The end of the Cold War brought what the Finnish international legal theorist Martti Koskenniemi termed, an “enthusiastic revival” of international law. New actors emerged, new laws were made, new hopes voiced. Within the last twenty years, the system of international was greatly energized, and the United States was an important contributor to and shaper of international legal norms, which reflected, inter alia, American values. Given this fact, it is incongruous to argue, as do Goldsmith and Posner, that international law reflects only the interest of powerful states and is therefore not “good” as such.
Just like a box of chocolates
But there is also no reason for a prima facie assumption that a system reflecting the interests of powerful states is bad. This bears out especially in light of the renewed commitment, by the Obama administration, to international law as the prime tool to engage other states and to find peaceful and sustainable solutions to international conflicts. And with the notable exception of historically explainable, but outdated institutional rules, such as the membership and decision-making structure of the Security Council, international law, just as any legal system, has a strong immune system and phases out – through state practice – rules which do not conform to the aspirations of the majority of states. Again, it is like a box of chocolates. Intrinsically good, but with some bitter pieces.
To continue in this line of thought (and, yes, I am getting hungry as I write this), Hugo Grotius, often described as the “father of international law”, wrote that there lies in each person an “appetitus societatis”, an appetite, or desire, to live peacefully in an ordered society, structured by binding rules of a general nature and applicability. I see no reason why states would not also have this “appetite”. In fact, I would argue, they do.
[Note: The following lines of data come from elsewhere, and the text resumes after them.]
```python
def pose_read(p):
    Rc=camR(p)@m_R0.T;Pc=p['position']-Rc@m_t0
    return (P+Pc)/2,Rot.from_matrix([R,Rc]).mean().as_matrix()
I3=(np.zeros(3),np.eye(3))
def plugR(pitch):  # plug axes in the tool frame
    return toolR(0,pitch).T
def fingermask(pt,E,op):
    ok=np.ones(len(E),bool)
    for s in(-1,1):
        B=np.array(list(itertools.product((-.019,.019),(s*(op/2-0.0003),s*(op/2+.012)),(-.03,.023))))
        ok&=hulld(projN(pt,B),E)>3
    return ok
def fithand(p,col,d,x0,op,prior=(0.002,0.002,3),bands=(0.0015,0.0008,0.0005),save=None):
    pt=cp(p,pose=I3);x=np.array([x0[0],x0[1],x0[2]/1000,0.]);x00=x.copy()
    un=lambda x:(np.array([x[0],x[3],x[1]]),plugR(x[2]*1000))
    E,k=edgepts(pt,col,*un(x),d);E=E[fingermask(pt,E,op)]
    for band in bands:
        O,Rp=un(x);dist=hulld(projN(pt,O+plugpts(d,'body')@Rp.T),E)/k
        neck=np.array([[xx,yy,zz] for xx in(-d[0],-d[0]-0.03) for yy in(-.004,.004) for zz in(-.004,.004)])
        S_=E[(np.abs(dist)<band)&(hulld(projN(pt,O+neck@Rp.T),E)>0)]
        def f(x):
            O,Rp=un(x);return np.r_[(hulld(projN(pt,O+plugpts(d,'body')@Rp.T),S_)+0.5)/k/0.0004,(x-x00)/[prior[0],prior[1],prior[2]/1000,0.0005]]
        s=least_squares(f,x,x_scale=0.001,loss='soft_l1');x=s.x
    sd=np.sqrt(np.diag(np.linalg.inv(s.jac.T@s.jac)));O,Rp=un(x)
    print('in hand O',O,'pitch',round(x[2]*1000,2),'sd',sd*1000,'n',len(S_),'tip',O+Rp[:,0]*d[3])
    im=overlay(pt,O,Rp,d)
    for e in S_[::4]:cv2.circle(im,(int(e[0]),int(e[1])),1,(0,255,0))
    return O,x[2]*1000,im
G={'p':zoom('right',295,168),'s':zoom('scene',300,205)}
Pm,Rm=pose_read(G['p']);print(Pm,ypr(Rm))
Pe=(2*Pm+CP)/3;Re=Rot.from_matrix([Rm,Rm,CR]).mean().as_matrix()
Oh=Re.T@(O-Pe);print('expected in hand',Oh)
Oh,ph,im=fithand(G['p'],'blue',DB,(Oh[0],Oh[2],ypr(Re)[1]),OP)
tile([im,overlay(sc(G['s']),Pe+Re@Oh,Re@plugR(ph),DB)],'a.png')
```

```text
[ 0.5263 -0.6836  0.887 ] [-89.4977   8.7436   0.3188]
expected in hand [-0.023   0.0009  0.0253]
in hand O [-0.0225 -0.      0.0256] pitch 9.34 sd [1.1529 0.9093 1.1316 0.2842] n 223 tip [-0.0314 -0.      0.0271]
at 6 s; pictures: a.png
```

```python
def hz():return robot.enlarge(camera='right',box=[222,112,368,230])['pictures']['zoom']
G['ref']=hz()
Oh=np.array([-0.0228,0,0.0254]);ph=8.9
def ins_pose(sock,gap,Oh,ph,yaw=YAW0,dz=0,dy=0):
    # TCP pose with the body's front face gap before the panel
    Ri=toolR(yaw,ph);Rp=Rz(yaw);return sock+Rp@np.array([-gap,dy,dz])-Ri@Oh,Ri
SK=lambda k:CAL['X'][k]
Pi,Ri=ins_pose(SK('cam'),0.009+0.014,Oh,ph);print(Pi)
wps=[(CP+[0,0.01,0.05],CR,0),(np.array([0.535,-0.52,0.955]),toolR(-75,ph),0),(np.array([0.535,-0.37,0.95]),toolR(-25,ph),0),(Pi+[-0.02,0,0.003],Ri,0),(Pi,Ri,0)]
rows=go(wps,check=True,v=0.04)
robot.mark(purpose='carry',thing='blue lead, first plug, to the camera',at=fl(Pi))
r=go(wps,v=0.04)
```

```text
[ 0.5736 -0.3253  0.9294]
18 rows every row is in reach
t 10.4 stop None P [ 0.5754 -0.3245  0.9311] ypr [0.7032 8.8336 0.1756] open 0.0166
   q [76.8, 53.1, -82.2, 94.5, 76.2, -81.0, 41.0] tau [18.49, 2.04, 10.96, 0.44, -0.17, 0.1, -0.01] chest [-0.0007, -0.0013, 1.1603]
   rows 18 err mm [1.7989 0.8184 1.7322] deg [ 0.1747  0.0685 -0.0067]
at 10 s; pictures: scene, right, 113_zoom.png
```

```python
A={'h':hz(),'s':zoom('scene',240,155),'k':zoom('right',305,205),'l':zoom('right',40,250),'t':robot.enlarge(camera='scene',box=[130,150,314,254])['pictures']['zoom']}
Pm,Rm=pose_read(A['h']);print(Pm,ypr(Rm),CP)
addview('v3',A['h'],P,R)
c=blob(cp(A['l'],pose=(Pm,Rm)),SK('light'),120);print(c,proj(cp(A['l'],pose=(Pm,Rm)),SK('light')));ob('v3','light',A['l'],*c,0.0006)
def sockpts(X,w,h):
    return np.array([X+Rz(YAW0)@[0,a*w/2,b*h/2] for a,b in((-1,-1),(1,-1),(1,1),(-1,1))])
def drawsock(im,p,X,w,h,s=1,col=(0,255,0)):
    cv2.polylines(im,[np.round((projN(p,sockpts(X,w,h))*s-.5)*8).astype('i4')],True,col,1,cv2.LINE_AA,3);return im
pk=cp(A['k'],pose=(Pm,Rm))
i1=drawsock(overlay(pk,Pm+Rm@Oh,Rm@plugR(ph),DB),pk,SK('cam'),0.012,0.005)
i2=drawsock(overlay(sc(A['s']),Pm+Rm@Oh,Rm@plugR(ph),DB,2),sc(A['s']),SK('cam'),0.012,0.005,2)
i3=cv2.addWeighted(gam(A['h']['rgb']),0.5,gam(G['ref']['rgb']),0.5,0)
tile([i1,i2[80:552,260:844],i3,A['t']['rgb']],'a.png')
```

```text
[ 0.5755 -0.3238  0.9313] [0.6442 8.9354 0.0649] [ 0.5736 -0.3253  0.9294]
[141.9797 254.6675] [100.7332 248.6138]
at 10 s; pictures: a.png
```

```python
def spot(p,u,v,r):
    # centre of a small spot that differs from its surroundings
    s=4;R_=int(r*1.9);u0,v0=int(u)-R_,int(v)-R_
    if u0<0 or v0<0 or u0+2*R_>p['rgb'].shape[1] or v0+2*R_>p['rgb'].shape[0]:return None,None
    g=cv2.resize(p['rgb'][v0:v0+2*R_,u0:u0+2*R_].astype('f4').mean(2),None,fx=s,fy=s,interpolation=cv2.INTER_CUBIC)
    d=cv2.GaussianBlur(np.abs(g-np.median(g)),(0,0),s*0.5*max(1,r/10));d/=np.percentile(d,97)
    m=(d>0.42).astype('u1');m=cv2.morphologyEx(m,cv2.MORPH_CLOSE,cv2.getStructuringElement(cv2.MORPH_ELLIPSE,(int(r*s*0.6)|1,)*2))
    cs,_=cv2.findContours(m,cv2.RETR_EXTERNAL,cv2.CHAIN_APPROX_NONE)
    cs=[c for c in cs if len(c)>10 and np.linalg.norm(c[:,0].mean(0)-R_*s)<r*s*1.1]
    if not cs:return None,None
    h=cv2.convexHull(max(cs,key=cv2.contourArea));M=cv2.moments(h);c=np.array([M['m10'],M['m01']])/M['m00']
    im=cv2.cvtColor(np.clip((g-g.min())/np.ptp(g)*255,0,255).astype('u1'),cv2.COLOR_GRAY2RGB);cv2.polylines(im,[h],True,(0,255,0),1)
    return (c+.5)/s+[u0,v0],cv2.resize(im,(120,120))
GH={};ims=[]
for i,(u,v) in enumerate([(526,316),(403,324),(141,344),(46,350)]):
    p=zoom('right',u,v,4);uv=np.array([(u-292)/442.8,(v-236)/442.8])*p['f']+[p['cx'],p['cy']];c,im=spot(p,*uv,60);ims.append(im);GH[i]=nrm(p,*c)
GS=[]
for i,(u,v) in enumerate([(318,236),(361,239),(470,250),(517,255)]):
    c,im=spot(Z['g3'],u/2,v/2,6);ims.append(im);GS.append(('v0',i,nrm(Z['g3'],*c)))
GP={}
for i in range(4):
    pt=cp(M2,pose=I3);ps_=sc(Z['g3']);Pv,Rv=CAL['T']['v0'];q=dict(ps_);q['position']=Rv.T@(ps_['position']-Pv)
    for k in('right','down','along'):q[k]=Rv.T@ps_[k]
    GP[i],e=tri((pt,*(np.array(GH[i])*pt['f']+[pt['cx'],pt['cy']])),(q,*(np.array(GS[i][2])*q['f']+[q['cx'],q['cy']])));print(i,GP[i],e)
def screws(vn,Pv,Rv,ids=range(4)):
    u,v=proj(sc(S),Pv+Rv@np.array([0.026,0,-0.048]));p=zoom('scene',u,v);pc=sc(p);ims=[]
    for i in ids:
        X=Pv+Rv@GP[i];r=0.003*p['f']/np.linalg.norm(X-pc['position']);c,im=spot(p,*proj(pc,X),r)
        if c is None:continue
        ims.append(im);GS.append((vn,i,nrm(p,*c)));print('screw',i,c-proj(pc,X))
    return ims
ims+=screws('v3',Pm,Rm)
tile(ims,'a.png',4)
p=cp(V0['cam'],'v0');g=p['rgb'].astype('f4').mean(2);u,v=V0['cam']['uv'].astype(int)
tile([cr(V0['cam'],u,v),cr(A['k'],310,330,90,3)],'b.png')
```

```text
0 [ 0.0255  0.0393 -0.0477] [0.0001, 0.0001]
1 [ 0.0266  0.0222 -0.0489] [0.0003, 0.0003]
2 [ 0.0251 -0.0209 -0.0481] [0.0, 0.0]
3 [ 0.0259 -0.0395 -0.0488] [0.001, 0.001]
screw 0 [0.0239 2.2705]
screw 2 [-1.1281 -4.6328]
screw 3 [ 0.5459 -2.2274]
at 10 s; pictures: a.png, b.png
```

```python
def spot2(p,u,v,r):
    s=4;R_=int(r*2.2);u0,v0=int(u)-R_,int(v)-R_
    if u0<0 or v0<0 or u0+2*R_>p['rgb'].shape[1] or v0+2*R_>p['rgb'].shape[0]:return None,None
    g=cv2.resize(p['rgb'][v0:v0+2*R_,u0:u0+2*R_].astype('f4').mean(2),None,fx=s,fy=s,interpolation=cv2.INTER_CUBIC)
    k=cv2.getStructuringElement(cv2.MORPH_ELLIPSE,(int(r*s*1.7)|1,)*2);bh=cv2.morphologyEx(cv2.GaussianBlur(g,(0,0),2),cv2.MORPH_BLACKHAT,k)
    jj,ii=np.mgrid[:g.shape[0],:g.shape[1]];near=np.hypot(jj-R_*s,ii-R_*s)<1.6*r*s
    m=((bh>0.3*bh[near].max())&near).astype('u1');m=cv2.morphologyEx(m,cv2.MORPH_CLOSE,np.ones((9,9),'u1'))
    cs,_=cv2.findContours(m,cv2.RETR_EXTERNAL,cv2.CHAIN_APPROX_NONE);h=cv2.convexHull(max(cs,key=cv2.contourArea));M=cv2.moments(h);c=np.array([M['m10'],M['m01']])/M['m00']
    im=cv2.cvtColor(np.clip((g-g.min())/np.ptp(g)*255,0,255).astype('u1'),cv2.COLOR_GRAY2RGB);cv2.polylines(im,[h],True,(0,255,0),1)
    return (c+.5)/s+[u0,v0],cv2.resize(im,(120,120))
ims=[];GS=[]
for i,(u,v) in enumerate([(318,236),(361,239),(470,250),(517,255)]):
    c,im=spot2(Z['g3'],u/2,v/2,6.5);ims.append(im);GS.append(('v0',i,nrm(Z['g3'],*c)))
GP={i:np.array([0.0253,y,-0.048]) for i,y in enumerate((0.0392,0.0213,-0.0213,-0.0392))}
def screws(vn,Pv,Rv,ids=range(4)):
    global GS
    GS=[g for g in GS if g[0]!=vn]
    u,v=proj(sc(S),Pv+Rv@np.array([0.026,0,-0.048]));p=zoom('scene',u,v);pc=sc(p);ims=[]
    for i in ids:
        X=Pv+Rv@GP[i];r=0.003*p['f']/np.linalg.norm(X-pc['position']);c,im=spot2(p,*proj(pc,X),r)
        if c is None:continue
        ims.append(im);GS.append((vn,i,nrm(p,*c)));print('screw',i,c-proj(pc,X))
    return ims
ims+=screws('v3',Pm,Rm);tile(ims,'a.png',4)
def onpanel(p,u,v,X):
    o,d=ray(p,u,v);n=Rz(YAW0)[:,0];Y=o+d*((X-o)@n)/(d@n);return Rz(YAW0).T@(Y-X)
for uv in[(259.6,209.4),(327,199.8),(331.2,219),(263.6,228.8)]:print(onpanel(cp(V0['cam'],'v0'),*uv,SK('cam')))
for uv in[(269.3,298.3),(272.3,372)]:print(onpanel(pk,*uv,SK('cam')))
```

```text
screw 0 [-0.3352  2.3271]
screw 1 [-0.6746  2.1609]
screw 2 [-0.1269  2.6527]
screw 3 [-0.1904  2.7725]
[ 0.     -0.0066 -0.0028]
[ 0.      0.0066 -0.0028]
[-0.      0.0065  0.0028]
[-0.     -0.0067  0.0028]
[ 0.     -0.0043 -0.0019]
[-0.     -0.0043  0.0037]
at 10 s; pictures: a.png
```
International law needs to be binding, it is binding, and states accept it as binding – Goldsmith and Posner’s arguments notwithstanding.
More than forty years ago, Louis Henkin ’40 formulated, in How Nations Behave, that “[i]t is probably the case that almost all nations observe almost all principles of international law and almost all of their obligations almost all of the time.” While not wrong, he was imprecise: It is not only “probably” the case, but evidence has shown that his statement is unequivocally true.
States follow the Forrest Gump Approach to International Law, eating the sweet and the bitter pralines, enjoying their rights and respecting almost all of their obligations almost all of the times, even if they contradict state interest in the short run. They do so, because they know that the international legal system, and not any particular rule, reflects their values, and will, in the long run, ensure the realization of such values with more effectivity and sensibility to human rights than any nation could possibly achieve alone.
Matthias C. Kettemann is an LL.M. student from Austria.